Filosofi tersebut kemudian diwujudkan dalam desain logo melalui tiga siluet gunungan yang ditransformasikan menjadi angka 832.

"Ia menjadi simbol awal kehidupan, pusat keseimbangan, sekaligus penutup sebuah perjalanan. Filosofi inilah yang menjadi fondasi logo, yaitu tiga siluet gunungan ditransformasikan menjadi angka 832," beber Yusuf.

Desain tersebut dinilai mampu menyatukan identitas Hari Jadi Kabupaten Trenggalek dengan akar budaya Jawa yang menjadi ruh dari tema Hambeging Bumi.

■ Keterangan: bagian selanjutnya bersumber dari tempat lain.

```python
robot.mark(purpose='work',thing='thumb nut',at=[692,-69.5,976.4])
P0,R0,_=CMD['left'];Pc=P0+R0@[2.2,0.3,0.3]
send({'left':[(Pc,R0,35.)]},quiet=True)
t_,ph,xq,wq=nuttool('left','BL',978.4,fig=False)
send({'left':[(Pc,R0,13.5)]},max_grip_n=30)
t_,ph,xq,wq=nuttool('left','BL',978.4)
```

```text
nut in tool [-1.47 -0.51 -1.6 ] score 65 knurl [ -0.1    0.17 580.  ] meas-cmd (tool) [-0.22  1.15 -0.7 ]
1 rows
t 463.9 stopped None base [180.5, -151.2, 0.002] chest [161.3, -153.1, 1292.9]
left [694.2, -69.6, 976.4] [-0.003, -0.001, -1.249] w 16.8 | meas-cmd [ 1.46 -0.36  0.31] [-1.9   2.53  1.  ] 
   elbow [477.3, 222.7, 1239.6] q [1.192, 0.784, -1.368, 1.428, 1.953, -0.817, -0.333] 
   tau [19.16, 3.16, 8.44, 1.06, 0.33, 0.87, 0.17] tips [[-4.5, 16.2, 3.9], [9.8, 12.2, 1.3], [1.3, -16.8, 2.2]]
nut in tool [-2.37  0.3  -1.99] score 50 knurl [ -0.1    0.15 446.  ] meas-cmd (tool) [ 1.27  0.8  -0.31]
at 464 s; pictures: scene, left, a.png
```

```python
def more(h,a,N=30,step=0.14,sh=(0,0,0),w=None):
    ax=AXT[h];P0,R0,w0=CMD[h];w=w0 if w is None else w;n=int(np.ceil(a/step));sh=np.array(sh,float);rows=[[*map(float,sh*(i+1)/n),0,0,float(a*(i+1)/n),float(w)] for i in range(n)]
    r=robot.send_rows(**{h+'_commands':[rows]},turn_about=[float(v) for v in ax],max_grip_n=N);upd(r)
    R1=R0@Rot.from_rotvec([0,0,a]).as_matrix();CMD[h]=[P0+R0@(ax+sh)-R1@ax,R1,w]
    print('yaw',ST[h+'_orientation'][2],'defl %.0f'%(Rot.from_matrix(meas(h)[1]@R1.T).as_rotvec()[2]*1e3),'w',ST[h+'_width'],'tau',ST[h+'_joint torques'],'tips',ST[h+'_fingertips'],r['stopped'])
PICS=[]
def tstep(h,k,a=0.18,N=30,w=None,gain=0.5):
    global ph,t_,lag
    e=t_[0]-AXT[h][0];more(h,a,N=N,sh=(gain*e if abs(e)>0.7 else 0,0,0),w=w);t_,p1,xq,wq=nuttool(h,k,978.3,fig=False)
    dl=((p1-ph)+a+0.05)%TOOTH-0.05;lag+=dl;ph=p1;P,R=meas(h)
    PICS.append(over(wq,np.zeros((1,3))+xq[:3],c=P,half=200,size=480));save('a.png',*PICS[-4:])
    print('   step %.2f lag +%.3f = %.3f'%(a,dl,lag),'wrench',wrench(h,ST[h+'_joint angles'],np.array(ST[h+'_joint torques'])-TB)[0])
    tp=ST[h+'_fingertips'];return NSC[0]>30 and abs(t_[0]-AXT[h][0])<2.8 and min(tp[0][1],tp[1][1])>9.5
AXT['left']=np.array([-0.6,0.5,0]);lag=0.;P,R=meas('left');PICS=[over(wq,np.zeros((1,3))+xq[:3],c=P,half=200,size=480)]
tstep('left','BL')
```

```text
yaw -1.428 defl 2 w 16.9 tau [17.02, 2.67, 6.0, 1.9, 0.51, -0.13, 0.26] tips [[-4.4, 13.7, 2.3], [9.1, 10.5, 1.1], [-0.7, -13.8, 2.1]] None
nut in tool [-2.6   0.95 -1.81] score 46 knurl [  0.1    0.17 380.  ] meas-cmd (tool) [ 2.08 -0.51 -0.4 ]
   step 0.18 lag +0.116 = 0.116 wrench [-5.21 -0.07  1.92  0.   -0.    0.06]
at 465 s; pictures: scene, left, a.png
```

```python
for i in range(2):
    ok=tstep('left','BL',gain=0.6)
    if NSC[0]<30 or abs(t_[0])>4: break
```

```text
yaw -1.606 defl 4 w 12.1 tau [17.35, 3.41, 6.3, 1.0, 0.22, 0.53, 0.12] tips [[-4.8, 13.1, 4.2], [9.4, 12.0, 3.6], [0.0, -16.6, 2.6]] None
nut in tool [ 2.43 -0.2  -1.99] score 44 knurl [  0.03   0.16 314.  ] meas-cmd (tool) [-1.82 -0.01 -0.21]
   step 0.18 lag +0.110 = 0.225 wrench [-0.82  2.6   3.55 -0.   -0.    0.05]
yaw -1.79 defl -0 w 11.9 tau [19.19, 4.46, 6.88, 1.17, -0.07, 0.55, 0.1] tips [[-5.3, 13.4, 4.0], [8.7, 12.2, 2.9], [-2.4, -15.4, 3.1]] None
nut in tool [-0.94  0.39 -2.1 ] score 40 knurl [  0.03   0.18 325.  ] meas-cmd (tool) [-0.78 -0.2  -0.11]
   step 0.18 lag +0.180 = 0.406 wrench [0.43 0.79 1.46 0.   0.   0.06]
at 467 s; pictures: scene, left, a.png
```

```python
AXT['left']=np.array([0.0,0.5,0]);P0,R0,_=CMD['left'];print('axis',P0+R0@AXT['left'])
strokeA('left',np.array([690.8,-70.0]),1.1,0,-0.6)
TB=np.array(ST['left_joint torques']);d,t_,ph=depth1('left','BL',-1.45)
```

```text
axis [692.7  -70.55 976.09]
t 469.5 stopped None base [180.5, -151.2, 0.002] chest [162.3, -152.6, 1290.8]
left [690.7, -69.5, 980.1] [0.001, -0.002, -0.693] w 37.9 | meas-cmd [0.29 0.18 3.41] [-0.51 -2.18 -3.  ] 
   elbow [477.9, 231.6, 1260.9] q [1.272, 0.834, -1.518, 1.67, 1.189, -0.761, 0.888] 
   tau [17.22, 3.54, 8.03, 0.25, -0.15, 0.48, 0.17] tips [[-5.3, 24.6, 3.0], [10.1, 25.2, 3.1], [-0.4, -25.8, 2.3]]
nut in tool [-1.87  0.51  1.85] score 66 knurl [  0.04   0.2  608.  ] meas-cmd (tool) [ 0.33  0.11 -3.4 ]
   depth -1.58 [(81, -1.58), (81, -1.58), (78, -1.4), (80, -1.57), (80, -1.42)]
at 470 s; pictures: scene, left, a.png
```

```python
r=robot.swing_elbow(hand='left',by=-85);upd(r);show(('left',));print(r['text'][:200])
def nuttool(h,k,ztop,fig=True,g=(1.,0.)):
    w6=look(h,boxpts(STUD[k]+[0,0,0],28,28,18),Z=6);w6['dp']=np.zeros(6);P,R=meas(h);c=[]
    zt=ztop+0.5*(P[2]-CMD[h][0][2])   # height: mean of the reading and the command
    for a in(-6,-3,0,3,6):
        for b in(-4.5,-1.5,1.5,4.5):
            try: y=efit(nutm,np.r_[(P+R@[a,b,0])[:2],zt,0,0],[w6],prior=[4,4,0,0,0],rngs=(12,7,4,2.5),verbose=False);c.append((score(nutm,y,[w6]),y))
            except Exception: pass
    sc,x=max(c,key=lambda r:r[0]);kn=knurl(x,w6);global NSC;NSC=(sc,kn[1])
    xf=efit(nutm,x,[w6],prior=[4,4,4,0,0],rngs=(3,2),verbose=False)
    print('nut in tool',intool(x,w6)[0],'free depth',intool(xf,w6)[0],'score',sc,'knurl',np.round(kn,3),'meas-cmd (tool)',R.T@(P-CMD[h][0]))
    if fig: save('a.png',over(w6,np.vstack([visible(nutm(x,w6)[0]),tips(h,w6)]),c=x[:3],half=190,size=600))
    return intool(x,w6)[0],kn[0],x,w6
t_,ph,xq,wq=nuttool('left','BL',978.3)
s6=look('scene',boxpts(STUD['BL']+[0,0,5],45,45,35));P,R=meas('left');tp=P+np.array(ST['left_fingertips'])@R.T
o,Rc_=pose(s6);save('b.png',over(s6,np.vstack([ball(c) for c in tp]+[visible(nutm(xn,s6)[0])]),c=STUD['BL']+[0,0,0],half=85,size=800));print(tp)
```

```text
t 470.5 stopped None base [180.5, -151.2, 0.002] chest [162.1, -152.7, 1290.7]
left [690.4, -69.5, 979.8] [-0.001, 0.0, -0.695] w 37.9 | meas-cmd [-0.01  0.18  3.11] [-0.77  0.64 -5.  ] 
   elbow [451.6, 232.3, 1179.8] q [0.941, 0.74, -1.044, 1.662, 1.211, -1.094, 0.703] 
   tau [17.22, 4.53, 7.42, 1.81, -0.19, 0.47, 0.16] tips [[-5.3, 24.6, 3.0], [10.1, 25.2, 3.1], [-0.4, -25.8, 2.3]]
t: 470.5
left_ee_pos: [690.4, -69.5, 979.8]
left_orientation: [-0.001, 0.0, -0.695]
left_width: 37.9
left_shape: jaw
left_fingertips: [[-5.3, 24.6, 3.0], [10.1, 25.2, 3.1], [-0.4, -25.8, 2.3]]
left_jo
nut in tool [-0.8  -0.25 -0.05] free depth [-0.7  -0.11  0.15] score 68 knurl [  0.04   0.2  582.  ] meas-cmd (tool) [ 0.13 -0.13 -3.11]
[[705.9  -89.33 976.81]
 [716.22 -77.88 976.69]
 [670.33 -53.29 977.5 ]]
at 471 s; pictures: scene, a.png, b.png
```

Kriteria Penilaian Lomba Logo Hari Jadi Trenggalek
Pemilihan pemenang dilakukan berdasarkan sejumlah kriteria yang telah ditetapkan panitia.

Beberapa aspek penilaian meliputi kesesuaian konsep dengan tema, ide dan keunikan desain, komposisi visual, hingga nilai artistik dan estetika yang memudahkan logo diterapkan dalam berbagai media publikasi.

"Yang terakhir adalah artistik dan estetika dilihat dari komposisi dan kemudahan pengaplikasian," akuinya.

Hadiah Pemenang Lomba Logo Hari Jadi ke-832 Trenggalek
Pemerintah Kabupaten Trenggalek memberikan piagam penghargaan dan uang pembinaan kepada tiga pemenang lomba.

Berikut daftar hadiah yang diberikan:

Juara 1: Rp3 juta
Juara 2: Rp2 juta
Juara 3: Rp1 juta
"Pemenang pertama Rp3 juta, pemenang kedua Rp2 juta, pemenang ketiga Rp1 juta," jelasnya.

Logo Resmi Digunakan Selama Satu Tahun
Yusuf berharap seluruh organisasi perangkat daerah (OPD), instansi pemerintah, hingga badan publik di Kabupaten Trenggalek dapat menggunakan logo resmi Hari Jadi ke-832 Trenggalek dalam berbagai kegiatan dan publikasi resmi.

"Diharapkan OPD atau badan publik dapat memanfaatkan atau menyematkan logo tersebut pada setiap acara resmi selama satu tahun ke depan sampai dengan dikeluarkan lagi logo resmi berikutnya," tutupnya.